To visualize the knowledge in the solutions, three visualization methods are developed, i.e. Feature Important Map (FIM), Action-based Feature Importance Map (AFIM), and Action-based Average value Map (AFVM).

FIM can trace how LCSs form patterns during the training process. Besides, AFIM and AFVM precisely present patterns in LCSs’ optimal solution respectively regarding attribute importance and specified attribute’s value’s importance.

For the sake of efficiently producing natural solutions, a new type of compaction algorithm is introduced, termed Razor Cluster Razor (RCR). RCR is the first algorithm that considers Pittsburgh-style LCSs’ conceptions to Michigan-style LCSs’ compaction algorithms, i.e. compacting is based on multiple models. RCR was first designed for Boolean domains, then RCR has been extended to adapt to real-value LCSs’ models. The conducted experiments demonstrated that natural solutions are producible for both Boolean domains and real domains.
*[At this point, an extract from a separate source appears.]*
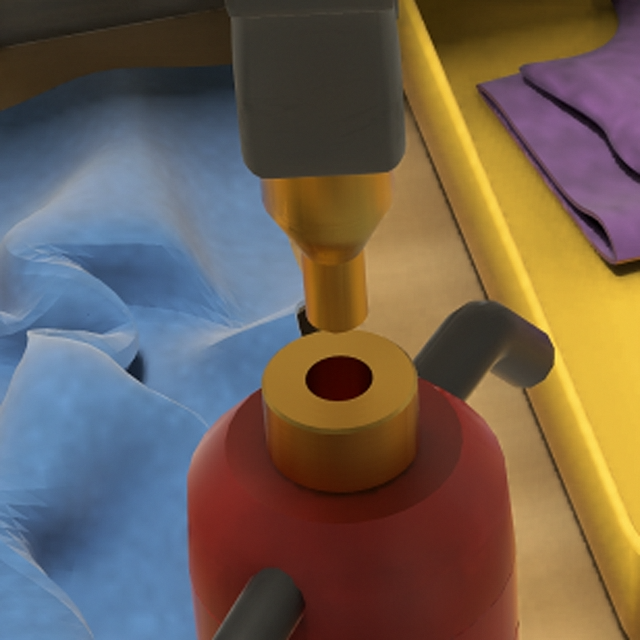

The experiments regarding producing natural solutions lead this thesis to discover that LCSs have an over-general issue when addressing domains that have an overlapping distribution, i.e. optimal rules’ encodings naturally share overlapped niches. The over-general issue causes LCSs to fail in maintaining the prediction performance, i.e. due to the optimal rules and over-general rules being repeatedly introduced and removed, training performance can never achieve 100% accuracy. This newly discovered issue inspires the development of the Absumption method as a complement to the existing Subsumption method, which continuously seeks to produce optimal rules by correcting over-general rules. Absumption not only improves LCSs’ prediction performance in overlapping domains but also enables LCSs to employ hundreds of cooperative rules to precisely represent an explored domain.

The success of Absumption demonstrates LCSs’ capacity in addressing overlapping domains. However, introducing Absumption to LCSs does increase the cost of computer resources for training, which results in a need for more efficient exploration. Furthermore, LCSs employed search techniques tend to evolve maximally generalized rules, rather than produce rules that do not overlap with the existing rules in the population. Thus, [O]s do not fit LCSs’ fundamental search techniques. As a result, LCSs’ accurate models often do not contain an optimal solution, which results in the LCSs produced models being poorly interpretable. This hampers LCSs from being a good data-mining technique. In this thesis, the Absumption and Subsumption based Learning Classifier System (ASCS) is developed. ASCSs consider natural solution as the search objective and promote the Absumption mechanism and Subsumption mechanism as the primary search strategies. Thus, it is possible to remove the traditional evolutionary search algorithms, i.e. crossover, mutation, roulette wheel deletion, and competition selection. Experiments demonstrated that ASCSs can use thousands of cooperative rules to represent an explored domain and enable easy pattern visualization that was previously not possible.